In summary, as can be seen from Figs. 4, 5, and 6, the BP neural network model established by the relevant parameters of the UMTS network achieves the expected error threshold through seven repetitions of learning, thereby completing the data learning, and the same reasoning the corresponding neural network models established by the relevant parameters of the four types of networks, GPRS, WLAN, 4G, and 5G, also reach the expected error standard set before data training after undergoing relevant repeated learning. Therefore, in these five types of networks, the results of the data learning and testing of their respective neural network models are shown below.
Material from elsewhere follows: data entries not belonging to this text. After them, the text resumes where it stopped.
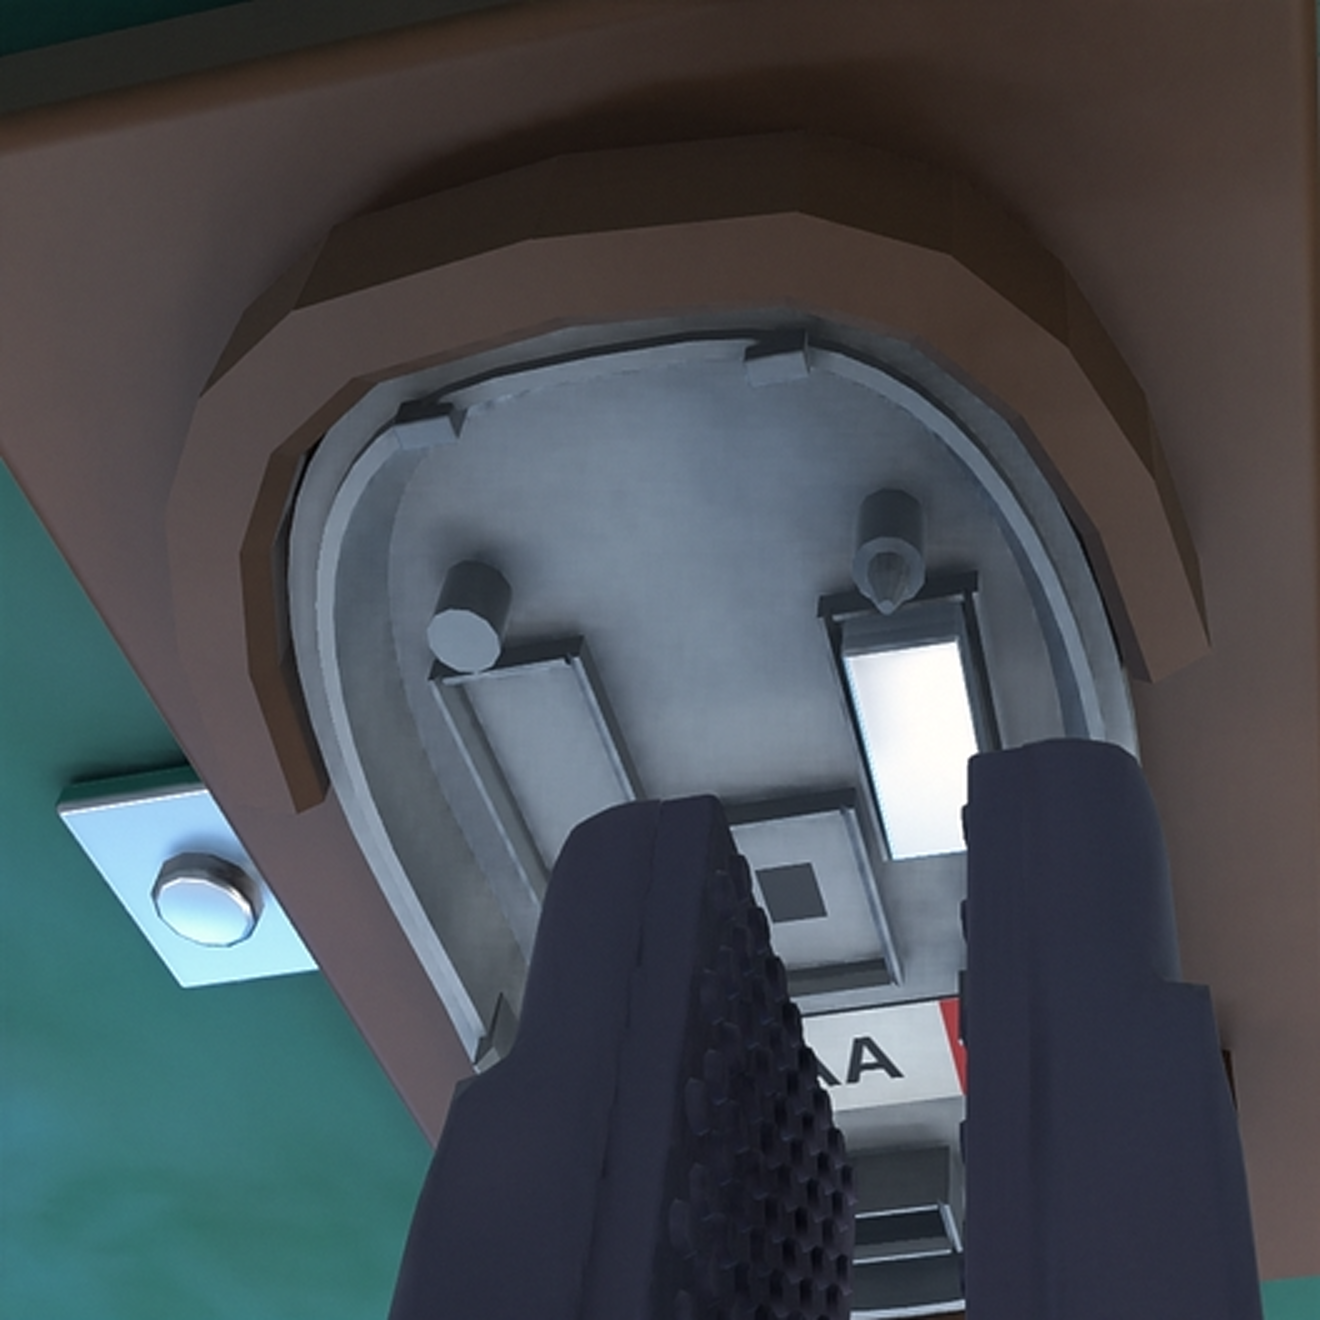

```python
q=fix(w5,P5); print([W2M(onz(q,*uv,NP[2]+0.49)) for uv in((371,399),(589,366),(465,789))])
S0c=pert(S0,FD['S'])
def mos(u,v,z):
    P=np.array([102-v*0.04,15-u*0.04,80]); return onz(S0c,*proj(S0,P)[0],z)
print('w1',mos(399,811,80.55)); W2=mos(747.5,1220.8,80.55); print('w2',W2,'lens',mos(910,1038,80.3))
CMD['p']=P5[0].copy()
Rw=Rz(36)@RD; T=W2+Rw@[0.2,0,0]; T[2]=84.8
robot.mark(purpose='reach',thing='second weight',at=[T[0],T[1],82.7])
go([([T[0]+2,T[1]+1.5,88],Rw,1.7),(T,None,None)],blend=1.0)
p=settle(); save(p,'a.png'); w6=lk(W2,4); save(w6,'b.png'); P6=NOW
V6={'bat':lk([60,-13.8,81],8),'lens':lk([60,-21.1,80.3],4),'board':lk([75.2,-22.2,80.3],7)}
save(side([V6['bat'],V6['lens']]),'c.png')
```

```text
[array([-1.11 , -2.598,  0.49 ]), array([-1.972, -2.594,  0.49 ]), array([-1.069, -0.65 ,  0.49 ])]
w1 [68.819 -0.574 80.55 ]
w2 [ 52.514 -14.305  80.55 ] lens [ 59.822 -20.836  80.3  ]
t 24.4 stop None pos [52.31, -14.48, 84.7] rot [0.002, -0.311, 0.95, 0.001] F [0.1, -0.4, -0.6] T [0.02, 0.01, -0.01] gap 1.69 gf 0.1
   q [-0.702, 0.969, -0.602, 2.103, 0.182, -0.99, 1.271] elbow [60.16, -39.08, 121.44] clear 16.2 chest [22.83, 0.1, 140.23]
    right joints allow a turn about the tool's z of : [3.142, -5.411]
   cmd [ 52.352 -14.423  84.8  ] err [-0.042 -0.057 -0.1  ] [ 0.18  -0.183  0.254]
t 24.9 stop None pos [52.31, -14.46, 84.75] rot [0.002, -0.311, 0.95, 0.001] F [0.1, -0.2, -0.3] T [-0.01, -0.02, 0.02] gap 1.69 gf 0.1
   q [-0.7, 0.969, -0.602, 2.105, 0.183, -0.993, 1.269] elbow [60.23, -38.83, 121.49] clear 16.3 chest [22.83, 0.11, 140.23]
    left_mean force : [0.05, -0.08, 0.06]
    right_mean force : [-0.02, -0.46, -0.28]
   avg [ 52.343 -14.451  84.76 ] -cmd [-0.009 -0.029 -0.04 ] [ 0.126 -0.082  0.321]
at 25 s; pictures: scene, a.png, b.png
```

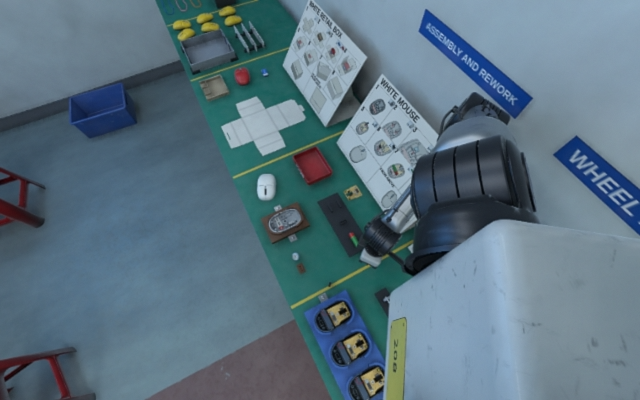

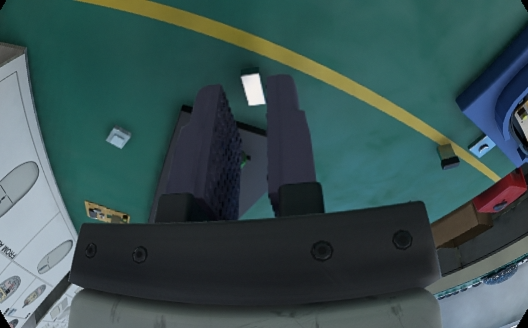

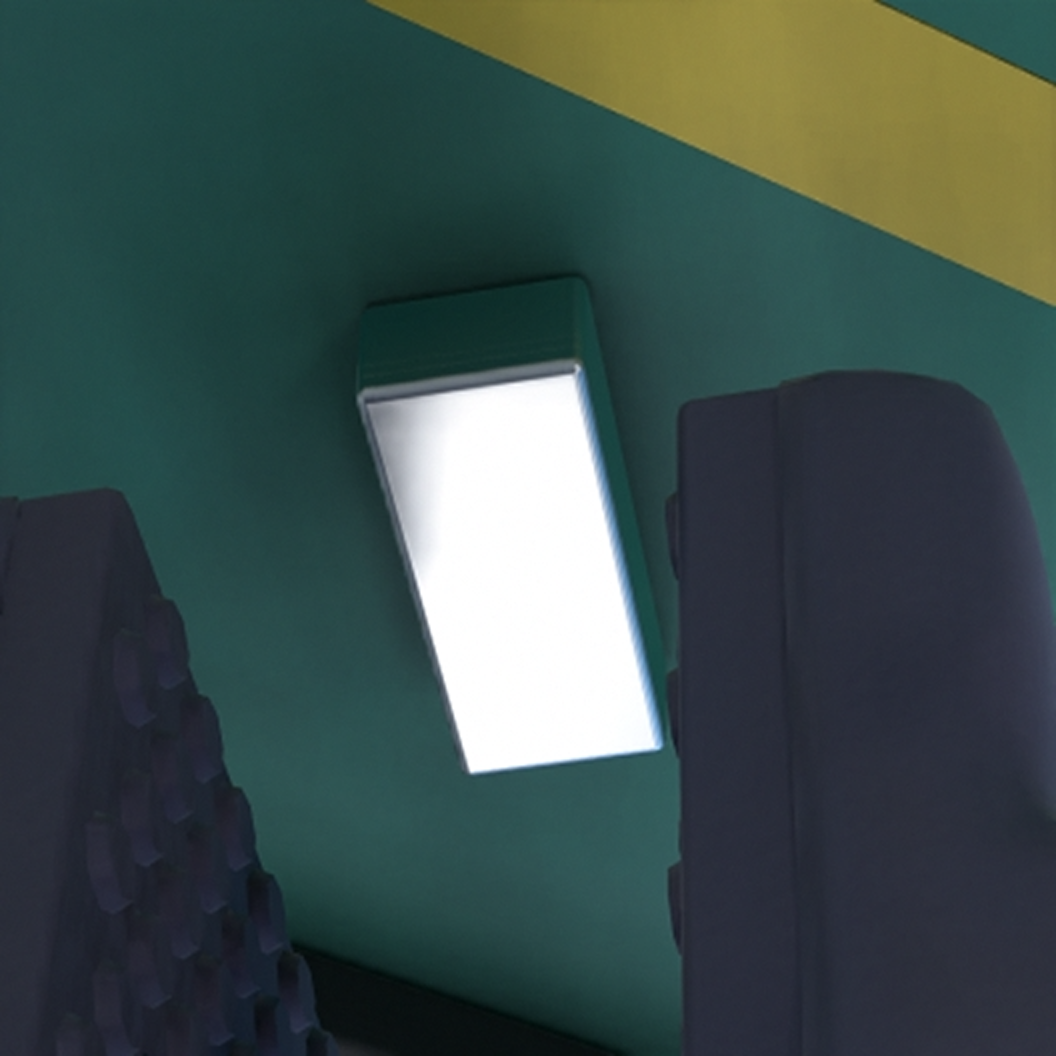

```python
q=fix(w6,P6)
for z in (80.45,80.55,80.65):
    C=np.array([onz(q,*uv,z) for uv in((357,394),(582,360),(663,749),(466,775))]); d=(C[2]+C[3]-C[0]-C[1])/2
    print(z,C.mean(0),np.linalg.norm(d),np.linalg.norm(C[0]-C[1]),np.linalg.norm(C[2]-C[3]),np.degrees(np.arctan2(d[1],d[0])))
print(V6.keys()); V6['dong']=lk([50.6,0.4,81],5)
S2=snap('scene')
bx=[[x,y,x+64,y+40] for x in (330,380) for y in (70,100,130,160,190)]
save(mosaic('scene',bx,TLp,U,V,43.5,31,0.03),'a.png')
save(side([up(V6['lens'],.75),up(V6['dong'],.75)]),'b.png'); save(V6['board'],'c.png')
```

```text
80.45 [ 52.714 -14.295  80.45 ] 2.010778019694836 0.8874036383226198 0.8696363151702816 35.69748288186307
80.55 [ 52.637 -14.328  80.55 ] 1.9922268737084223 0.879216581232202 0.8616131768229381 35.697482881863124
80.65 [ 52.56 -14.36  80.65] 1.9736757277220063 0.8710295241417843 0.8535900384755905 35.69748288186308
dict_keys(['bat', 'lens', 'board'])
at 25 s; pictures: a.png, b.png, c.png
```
From the five simulation comparison diagrams given above, it can be seen that after BP neural network data learning, training, and comparison between errors, the average training error of Fig. 7 is 0.61%, and the average training error of Fig. 8 is 0.25%. The average training error of Fig. 9 is 0.50%, the average training error of Fig. 10 is 0.20%, and the average training error of Fig. 11 is 0.21%, so its corresponding UMTS, GPRS, WLAN, 4G, and 5G network prediction download rate and the actual download rate are basically the same and does not exceed the upper limit of 1.00% of the training error set by the algorithm. Therefore, the prediction data of the BP neural network model composed of these five types of networks can be considered to meet the relevant error requirements. That is, the predicted network download rate obtained under the heterogeneous converged environment composed of these five types of networks is reliable.

Fig. 7
figure 7

Contrast curve of data learning and testing in UMTS network

Fig. 8
figure 8

Contrast curve of data learning and testing in GPRS network

Fig. 9
figure 9

Contrast curve of data learning and testing in WLAN network

Fig. 10
figure 10

Contrast curve of data learning and testing in 4G network

Fig. 11
figure 11

Contrast curve of data learning and testing in 5G network

Figure 12 shows the results of running the network selection handover strategy for these five types of networks using the vertical handover algorithm designed in this paper on the MATLAB simulation platform.

Fig. 12
figure 12

Running result of the algorithm

It can be seen from the above simulation results that the vertical handover algorithm designed in this paper uses the network download rate as the final decision factor to judge the advantages and disadvantages of the five types of networks in the heterogeneous integrated environment, so that the terminal can be in the current environment and switch to the network with the best performance. The simulation results in Fig. 12 shows that when the algorithm detects the current network environment, the user’s mobile rate is 5.1 m/s, the maximum transmission rate is 930 kbps, the minimum transmission delay is 39ms, the SINR is 13.1, the bit error rate is 7.1 × 10−6, and the packet loss rate is 0.011, it is predicted that the network download rates of these five types of networks at this moment are 1.8778 Mbps, 287.0669 Kbps, 9.6537 Mbps, 4.6285 Mbps, and 0.21892 Gbps, respectively, and numerical comparison is made. Finally, the 5G network is obtained and the performance of 5G is optimal at the moment, thus handover the network selection to the 5G network.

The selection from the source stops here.